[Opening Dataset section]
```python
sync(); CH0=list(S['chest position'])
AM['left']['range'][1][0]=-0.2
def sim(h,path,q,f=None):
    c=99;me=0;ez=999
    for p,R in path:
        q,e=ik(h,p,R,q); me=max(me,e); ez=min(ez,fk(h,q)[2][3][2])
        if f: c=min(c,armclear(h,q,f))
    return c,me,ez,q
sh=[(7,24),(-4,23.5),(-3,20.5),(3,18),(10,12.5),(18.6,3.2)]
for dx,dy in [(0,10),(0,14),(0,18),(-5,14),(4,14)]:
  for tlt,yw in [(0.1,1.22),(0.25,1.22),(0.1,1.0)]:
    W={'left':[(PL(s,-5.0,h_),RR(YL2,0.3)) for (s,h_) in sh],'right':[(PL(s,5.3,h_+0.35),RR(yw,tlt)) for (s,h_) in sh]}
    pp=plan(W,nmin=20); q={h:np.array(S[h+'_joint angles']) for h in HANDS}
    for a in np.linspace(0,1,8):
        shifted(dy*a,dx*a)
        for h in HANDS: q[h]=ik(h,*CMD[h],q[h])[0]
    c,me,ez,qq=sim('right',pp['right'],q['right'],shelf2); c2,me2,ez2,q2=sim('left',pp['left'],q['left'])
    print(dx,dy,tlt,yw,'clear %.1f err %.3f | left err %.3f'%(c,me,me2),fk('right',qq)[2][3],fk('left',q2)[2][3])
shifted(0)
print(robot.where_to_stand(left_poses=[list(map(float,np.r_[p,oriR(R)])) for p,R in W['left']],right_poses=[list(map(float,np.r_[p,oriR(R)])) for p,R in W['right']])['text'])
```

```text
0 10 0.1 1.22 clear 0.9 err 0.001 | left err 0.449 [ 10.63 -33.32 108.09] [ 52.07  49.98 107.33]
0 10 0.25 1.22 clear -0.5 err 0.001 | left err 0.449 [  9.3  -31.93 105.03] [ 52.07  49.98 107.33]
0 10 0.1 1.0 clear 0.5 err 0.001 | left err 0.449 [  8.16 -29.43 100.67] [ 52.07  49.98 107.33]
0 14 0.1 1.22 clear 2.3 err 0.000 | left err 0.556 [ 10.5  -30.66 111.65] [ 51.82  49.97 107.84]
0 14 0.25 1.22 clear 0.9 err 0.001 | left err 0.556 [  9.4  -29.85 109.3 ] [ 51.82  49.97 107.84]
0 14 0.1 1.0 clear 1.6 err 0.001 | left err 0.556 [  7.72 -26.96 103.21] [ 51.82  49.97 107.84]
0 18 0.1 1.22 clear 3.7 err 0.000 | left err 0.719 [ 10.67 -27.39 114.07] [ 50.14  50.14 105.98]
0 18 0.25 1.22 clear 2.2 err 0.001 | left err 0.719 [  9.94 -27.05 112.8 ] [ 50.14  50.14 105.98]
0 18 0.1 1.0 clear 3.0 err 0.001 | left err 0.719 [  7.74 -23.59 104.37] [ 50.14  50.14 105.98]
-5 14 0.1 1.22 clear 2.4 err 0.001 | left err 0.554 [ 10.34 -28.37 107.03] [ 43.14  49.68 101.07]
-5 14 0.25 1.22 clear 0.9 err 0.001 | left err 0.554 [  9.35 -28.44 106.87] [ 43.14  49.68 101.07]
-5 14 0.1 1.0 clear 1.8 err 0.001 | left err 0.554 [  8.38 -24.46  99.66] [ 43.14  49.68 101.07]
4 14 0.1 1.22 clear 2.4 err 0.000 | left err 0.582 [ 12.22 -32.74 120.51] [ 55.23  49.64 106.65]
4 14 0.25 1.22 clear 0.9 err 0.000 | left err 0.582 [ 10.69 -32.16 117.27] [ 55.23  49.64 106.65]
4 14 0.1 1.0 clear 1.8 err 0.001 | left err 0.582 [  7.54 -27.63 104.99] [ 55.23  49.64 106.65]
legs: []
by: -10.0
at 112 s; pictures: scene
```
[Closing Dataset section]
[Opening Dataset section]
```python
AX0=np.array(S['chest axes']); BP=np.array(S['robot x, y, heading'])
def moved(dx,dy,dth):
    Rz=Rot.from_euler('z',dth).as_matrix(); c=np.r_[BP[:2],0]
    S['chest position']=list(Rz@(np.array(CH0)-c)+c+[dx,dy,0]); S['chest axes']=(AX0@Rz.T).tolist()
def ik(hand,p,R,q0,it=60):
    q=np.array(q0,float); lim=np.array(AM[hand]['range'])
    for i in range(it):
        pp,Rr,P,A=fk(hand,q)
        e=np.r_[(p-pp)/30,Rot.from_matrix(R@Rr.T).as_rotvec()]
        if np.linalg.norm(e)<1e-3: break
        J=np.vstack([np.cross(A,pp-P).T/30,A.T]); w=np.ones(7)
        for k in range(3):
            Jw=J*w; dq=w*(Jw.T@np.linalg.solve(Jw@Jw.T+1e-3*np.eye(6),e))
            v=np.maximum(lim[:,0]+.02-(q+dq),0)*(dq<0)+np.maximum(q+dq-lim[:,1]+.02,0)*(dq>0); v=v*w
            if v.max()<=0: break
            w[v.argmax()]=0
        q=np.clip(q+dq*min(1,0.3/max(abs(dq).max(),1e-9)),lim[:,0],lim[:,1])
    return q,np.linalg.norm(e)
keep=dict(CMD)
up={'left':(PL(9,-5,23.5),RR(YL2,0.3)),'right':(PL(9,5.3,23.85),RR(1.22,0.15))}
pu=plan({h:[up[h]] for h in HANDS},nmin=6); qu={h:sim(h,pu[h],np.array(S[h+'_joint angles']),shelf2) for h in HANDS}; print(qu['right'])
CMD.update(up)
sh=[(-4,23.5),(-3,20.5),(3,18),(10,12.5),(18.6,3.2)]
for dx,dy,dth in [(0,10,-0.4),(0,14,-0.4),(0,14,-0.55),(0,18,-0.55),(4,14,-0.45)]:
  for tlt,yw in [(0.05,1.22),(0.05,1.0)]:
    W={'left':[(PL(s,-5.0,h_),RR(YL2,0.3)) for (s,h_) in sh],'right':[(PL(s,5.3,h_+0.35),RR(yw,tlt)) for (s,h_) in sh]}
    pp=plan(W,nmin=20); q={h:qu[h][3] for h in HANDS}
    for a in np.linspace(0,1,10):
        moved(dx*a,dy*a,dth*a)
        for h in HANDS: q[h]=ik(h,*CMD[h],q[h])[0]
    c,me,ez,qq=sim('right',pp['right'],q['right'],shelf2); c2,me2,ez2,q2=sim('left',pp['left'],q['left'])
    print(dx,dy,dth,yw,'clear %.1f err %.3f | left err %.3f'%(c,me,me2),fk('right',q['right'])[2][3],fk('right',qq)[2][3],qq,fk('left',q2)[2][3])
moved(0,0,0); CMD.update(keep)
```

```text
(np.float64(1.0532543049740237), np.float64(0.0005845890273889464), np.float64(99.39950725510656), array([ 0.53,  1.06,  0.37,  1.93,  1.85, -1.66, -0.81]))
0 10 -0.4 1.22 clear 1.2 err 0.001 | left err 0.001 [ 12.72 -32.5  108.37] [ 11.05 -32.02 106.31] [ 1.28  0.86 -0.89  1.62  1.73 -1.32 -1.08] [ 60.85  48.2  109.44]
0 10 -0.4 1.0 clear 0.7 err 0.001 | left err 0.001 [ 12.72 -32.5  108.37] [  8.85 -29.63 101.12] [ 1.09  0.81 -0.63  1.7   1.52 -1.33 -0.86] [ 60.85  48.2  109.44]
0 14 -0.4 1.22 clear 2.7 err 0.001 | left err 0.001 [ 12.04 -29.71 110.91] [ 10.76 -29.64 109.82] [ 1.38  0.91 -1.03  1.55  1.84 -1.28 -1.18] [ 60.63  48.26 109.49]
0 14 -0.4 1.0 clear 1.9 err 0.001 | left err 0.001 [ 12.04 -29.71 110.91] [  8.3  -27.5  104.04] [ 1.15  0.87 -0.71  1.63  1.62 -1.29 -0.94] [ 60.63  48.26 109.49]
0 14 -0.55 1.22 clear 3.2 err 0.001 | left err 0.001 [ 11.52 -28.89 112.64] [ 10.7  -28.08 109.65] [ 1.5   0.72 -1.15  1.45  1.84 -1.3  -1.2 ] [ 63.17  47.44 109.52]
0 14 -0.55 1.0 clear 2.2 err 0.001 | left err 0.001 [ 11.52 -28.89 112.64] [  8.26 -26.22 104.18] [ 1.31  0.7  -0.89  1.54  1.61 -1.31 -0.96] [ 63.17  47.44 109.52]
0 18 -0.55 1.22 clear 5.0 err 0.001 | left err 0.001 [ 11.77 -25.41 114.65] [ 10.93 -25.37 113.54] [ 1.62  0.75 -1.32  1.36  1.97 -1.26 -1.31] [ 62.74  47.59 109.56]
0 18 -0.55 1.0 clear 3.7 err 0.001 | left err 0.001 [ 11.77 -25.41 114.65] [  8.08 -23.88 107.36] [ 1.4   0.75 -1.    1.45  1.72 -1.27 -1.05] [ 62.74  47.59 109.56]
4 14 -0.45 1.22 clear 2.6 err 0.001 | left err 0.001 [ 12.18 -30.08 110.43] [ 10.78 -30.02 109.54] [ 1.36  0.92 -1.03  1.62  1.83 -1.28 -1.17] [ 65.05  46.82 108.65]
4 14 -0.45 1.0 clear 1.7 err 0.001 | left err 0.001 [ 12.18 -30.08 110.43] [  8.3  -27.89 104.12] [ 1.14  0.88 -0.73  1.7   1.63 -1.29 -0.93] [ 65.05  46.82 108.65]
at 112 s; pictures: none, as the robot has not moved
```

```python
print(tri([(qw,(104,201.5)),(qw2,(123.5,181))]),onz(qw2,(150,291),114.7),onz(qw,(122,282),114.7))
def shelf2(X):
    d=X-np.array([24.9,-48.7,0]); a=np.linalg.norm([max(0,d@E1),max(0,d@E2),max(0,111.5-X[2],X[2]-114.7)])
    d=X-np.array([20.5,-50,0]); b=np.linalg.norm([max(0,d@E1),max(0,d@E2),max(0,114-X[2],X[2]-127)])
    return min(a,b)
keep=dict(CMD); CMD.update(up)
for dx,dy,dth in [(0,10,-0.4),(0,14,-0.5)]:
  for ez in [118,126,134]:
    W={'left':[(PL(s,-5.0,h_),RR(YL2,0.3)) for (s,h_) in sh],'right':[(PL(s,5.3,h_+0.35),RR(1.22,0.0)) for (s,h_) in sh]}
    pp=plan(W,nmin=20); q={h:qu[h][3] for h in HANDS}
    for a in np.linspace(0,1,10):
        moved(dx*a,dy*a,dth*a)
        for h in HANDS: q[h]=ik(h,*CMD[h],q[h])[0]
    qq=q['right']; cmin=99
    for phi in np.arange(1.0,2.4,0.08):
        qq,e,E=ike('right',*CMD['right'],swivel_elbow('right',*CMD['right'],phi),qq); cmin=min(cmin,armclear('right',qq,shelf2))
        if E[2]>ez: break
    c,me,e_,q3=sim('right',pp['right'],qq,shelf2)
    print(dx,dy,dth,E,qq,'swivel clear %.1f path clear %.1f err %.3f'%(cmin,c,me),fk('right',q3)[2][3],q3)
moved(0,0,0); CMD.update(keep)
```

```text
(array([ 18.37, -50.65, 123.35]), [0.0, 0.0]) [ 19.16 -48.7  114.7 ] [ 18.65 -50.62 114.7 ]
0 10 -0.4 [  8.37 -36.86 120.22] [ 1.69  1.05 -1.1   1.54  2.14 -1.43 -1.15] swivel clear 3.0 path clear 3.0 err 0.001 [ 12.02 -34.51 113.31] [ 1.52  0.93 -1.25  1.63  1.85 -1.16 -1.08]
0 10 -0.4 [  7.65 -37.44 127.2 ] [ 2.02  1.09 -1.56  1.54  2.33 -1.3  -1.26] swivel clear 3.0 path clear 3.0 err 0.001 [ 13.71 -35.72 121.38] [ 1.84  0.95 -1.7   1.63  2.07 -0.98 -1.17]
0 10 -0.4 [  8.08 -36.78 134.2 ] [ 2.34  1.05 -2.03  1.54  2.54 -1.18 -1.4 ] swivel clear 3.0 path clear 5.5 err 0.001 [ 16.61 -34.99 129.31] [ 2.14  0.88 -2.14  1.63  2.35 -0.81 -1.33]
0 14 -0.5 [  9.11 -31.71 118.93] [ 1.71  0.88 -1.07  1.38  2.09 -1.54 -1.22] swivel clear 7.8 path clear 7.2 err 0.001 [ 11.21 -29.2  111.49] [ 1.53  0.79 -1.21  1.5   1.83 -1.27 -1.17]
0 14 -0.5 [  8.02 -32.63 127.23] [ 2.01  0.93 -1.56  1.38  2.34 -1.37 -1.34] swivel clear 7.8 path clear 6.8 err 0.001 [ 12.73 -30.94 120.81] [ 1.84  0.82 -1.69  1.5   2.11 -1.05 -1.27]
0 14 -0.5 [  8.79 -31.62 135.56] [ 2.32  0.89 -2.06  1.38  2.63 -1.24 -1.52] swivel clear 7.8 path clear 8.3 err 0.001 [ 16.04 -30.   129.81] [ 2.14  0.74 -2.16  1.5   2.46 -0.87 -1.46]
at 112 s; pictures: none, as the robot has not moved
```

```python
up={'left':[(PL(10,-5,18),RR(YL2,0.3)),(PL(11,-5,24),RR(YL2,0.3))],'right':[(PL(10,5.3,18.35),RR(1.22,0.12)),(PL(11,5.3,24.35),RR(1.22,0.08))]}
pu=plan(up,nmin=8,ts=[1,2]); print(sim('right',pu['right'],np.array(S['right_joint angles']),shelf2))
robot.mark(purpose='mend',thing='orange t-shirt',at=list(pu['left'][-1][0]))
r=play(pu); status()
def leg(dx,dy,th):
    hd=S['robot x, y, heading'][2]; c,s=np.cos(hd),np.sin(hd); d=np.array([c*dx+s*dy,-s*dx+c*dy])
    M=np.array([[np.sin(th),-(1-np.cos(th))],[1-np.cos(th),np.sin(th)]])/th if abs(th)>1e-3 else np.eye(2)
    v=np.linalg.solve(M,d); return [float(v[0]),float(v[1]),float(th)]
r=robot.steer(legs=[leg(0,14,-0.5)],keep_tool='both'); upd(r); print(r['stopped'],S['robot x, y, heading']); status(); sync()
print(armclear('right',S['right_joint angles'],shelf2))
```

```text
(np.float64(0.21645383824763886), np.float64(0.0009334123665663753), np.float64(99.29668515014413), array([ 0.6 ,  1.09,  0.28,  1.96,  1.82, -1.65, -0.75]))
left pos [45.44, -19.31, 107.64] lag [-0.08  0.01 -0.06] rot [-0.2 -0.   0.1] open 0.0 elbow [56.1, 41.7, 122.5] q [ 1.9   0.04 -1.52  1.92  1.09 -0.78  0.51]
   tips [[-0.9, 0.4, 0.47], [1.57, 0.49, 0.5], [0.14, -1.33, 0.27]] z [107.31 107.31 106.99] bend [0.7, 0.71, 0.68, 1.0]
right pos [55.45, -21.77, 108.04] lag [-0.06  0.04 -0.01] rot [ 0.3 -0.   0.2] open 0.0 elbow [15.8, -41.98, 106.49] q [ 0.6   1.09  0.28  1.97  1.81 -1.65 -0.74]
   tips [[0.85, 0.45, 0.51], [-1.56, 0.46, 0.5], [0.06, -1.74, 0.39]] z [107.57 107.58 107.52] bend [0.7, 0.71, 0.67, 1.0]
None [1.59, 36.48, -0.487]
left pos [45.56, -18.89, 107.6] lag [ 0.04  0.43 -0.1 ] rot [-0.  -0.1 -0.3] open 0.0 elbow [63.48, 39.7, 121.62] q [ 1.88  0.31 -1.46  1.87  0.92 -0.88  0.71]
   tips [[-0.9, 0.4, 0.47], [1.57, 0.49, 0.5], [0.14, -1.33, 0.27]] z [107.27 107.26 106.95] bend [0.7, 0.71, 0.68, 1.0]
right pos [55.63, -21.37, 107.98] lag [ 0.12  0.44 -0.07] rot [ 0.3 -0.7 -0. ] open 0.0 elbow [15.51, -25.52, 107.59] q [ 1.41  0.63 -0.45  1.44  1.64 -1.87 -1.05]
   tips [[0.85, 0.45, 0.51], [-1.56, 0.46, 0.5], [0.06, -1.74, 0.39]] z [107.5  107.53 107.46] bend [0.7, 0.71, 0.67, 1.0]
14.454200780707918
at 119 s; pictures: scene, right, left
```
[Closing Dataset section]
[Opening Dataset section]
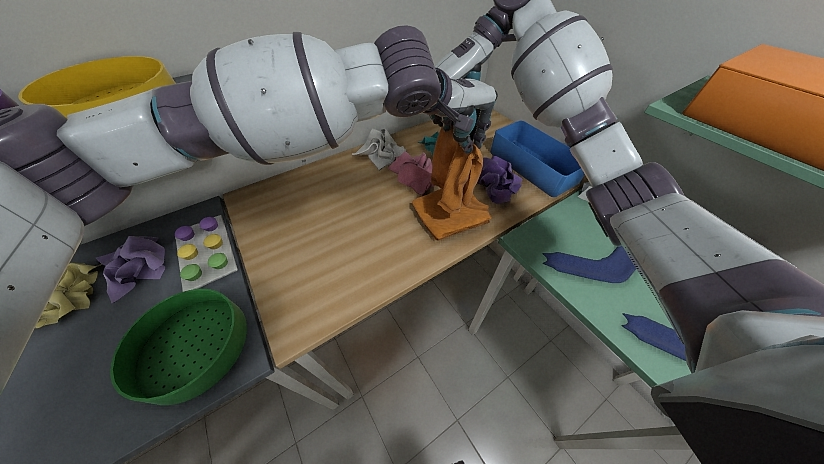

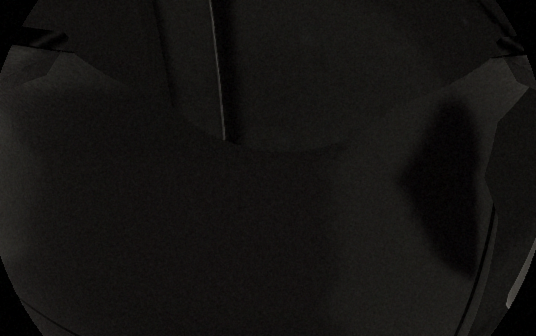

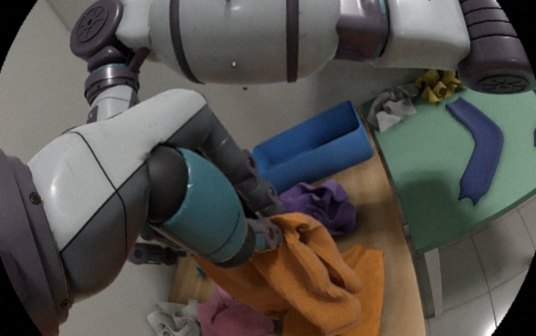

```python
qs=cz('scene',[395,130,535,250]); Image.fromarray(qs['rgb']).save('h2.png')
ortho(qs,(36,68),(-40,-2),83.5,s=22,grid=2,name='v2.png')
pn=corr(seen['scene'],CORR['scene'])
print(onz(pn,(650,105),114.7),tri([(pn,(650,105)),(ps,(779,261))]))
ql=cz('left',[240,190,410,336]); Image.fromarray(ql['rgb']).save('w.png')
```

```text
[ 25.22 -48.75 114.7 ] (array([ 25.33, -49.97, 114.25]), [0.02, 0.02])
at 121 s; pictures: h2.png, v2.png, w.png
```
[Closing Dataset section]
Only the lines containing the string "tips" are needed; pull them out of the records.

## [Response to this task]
   tips [[-0.9, 0.4, 0.47], [1.57, 0.49, 0.5], [0.14, -1.33, 0.27]] z [107.31 107.31 106.99] bend [0.7, 0.71, 0.68, 1.0]
   tips [[0.85, 0.45, 0.51], [-1.56, 0.46, 0.5], [0.06, -1.74, 0.39]] z [107.57 107.58 107.52] bend [0.7, 0.71, 0.67, 1.0]
   tips [[-0.9, 0.4, 0.47], [1.57, 0.49, 0.5], [0.14, -1.33, 0.27]] z [107.27 107.26 106.95] bend [0.7, 0.71, 0.68, 1.0]
   tips [[0.85, 0.45, 0.51], [-1.56, 0.46, 0.5], [0.06, -1.74, 0.39]] z [107.5  107.53 107.46] bend [0.7, 0.71, 0.67, 1.0]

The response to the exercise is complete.